Intro starts week 2 pt1

Class Announcements

• Emphasize that students can participate by raising their hand.

• Reinforce that the classroom is a safe space for questions; passing is acceptable without penalty.

• Highlight recent changes regarding lab vacancies: students may attend earlier labs if free, to avoid long waiting times.

Introduction to Probability

• Will cover probabilities again briefly before focusing on discrete probability distributions: especially Poisson and binomial distributions.

Definition of Probability

• Probability refers to the chance of an event occurring; it ranges between 0 (impossible) and 1 (certain).

• Example: Probability of rain = 0 (impossible) vs. probability of a sunny day = 1 (certain).

• Probability can be expressed as both decimals and percentages; acceptable formats for exam answers.

Basic Probability Examples

• Coin Toss:

  • Probability of heads = 1/2 or 0.5.

  • Probability of tails = 1/2 or 0.5.

• Dice Roll:

  • Probability of rolling a four on a six-sided die = 1/6.

  • Better to keep probability as fractions for precision.

Notation in Probability

• Random Variables:

  • Denoted by X, Y, etc.

  • Example: P(X=x) indicates the probability of the random variable X equating to x.

  • For a six-sided die, P(X=5) = 1/6.

• Card example: Probability of Y (ace of spades) = 4/52 = 1/13.

Discrete Probability Distribution

Characteristics

• Definition: Lists the probability of each outcome in an experiment (only integer values).

• Example of a probability distribution for a six-sided die:

  • Outcomes: 1, 2, 3, 4, 5, 6 with each has P=1/6.

• Tasks regarding given probability distribution tables during tests (calculating probabilities).

Properties of Probability Distributions

• Probability values must always range between 0 and 1.

• The sum of probabilities in a distribution must equal to 1.

Validating a Probability Distribution

• Check sums and ranges:

  • Valid if:

    • All values are between 0 and 1.

    • Sum of all probabilities equals 1.

  • Common pitfalls include negative values and exceeding the sum of one.

Expected Value Calculation (Mean)

• Denoted by μ (mu) or E(X).

• Calculation formula:

  • E(X) = Σ (x_i * P(x_i)), summing across all outcomes.

• Example demonstrated with a series of outcomes (0, 1, 2) to compute expected value with given probabilities.

Standard Deviation in Probability Distributions

• Denoted by σ (sigma).

• Calculation requires:

  • Each outcome squared multiplied by its probability, summed, then square root of the variance.

  • The detailed steps for calculating standard deviation demonstrated.

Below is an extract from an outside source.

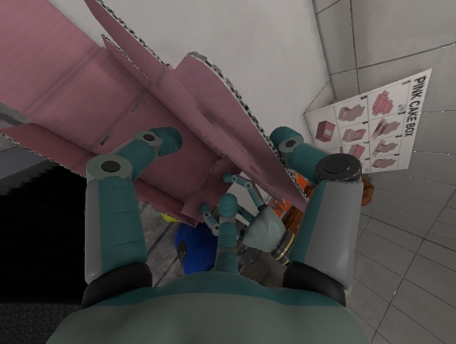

Specific Discrete Probability Distributions

Poisson Distribution

• Models number of occurrences in a fixed interval of time or space.

  • Events must occur independently at a known constant mean (μ).

• Important terms defined:

  • X = number of occurrences.

  • μ = average rate of occurrence.

• Example: The number of calls to a call center in one hour.

• Notation: X ~ Poisson(μ).

• Mean = μ, Standard Deviation = √μ.

Binomial Distribution

• Formula and application not yet explored in depth, but will address in further discussions.

Probability Tables

• Two main types:

  • Individual (exact probabilities).

  • Cumulative (probabilities up to a certain point).

• Strategies for using these tables:

  • Find appropriate row for given mean/parameter.

  • For cumulative, sum values from zero to the limit given in problem.

Problem Solving with Probability Distributions

• Use case examples to clarify concepts and test applications through real-world scenarios.

• Example question involving probability of at most a certain number of events, using cumulative tables.

• Emphasis on using complementary probability for finding probabilities that exceed a certain number.

Using R for Probability Calculations

• Practical examples demonstrated using R programming:

  • Employing dpois() and ppois() functions for discrete and cumulative probabilities, respectively.